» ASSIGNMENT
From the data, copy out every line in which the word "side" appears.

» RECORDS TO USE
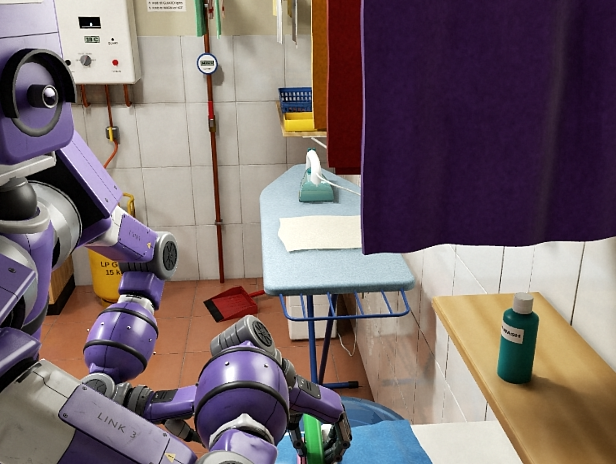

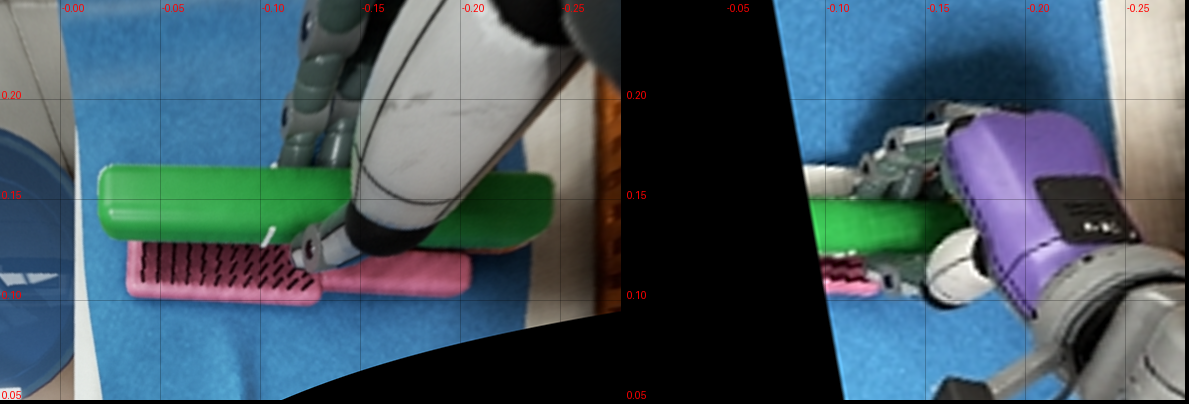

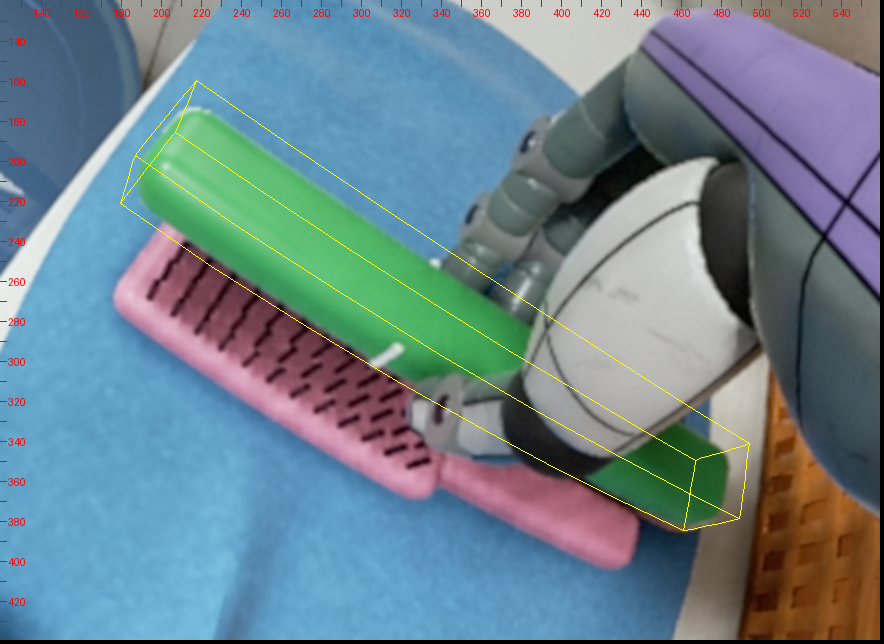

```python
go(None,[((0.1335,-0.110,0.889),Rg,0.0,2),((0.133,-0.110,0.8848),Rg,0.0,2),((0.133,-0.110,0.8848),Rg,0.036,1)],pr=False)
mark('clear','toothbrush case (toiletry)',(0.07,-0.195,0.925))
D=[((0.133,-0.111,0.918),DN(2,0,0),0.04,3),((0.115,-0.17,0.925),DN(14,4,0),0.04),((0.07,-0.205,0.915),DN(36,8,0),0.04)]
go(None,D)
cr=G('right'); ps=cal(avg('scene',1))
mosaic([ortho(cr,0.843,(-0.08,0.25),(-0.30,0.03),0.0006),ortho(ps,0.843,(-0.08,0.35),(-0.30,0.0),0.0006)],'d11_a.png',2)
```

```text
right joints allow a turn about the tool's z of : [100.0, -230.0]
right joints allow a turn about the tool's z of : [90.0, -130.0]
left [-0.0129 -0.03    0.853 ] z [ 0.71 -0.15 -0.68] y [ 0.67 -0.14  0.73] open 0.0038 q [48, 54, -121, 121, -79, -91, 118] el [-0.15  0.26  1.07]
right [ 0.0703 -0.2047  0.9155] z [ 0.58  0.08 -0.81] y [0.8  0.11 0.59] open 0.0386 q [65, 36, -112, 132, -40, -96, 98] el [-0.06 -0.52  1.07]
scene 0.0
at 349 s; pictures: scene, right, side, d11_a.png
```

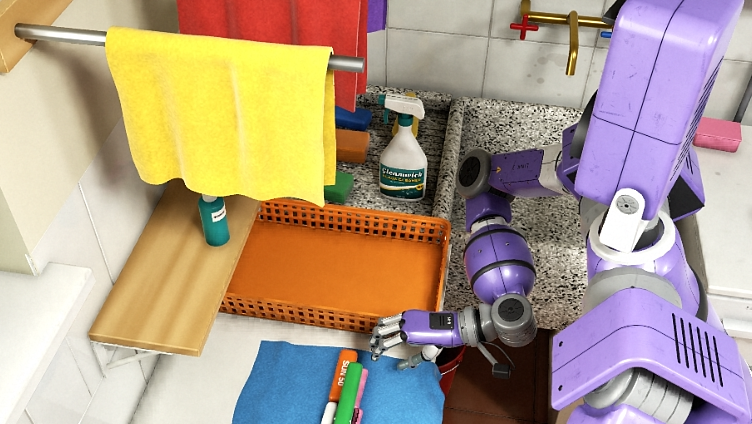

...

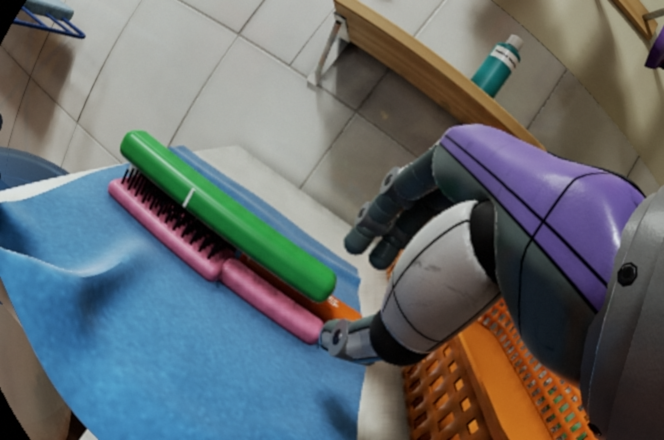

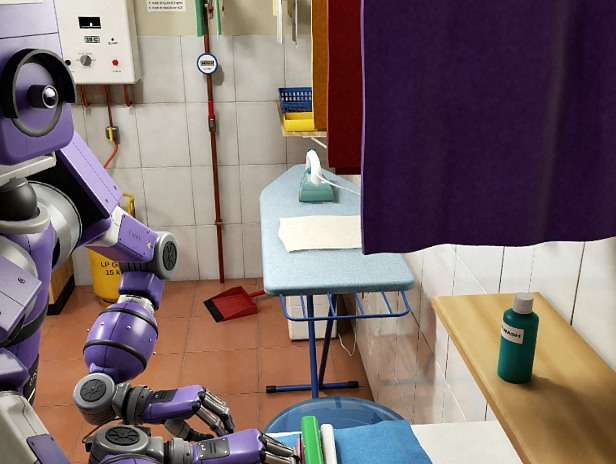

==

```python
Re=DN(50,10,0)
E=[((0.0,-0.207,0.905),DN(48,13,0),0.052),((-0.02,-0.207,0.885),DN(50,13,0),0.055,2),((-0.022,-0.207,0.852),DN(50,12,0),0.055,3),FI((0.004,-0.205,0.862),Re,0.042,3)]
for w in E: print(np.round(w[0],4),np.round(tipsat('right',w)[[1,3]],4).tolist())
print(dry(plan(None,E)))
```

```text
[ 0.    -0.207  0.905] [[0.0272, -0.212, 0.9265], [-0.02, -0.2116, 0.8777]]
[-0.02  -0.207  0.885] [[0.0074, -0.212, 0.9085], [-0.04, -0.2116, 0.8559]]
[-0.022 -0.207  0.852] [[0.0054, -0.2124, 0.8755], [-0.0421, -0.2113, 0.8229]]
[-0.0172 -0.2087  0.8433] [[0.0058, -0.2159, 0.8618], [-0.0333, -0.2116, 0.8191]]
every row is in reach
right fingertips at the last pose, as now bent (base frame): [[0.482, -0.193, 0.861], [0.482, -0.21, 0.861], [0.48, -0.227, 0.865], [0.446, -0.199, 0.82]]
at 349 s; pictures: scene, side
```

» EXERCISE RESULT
at 349 s; pictures: scene, right, side, d11_a.png
at 349 s; pictures: scene, side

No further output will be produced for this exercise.